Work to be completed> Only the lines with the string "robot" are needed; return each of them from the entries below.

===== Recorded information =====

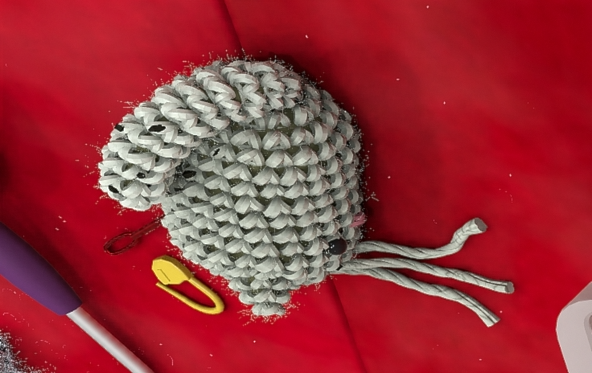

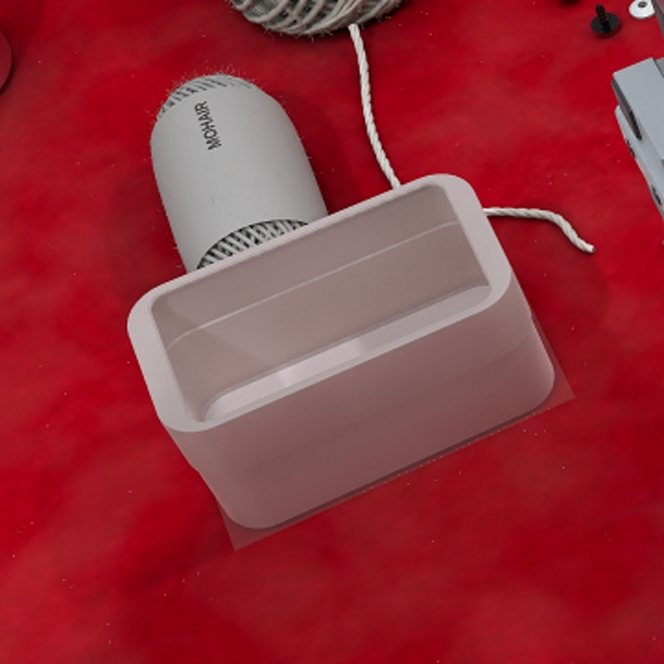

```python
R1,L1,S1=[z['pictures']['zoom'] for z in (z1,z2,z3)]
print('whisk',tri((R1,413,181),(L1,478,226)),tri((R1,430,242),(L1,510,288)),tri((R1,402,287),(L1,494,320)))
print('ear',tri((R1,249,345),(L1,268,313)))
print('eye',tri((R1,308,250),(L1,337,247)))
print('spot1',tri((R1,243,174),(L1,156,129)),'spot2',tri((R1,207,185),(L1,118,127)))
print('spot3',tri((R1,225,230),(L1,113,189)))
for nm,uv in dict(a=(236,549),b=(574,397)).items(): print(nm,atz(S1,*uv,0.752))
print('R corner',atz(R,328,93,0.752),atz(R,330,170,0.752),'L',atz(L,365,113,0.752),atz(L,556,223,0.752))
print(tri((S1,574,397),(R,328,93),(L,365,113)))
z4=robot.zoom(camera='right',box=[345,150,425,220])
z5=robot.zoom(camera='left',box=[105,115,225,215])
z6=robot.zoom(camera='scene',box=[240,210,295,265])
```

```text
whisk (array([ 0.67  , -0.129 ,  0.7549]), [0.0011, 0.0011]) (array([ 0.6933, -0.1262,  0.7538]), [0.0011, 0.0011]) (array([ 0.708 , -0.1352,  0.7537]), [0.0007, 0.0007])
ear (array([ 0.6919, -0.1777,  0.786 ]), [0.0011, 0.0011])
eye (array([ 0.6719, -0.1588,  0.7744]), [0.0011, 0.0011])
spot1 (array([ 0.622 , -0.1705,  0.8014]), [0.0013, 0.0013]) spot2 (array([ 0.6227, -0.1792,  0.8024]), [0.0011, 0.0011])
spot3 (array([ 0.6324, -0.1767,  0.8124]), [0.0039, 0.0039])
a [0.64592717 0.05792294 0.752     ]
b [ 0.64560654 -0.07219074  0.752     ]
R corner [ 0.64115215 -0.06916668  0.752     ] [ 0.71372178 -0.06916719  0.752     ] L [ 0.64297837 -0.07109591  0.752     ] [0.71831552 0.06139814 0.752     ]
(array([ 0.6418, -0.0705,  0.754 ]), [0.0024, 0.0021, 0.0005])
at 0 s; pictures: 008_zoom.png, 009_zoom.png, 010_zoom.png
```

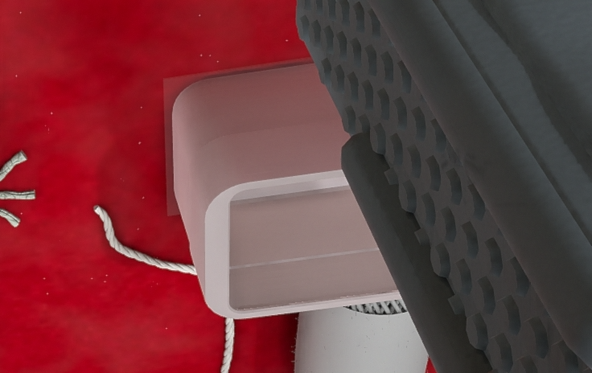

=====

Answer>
z4=robot.zoom(camera='right',box=[345,150,425,220])
z5=robot.zoom(camera='left',box=[105,115,225,215])
z6=robot.zoom(camera='scene',box=[240,210,295,265])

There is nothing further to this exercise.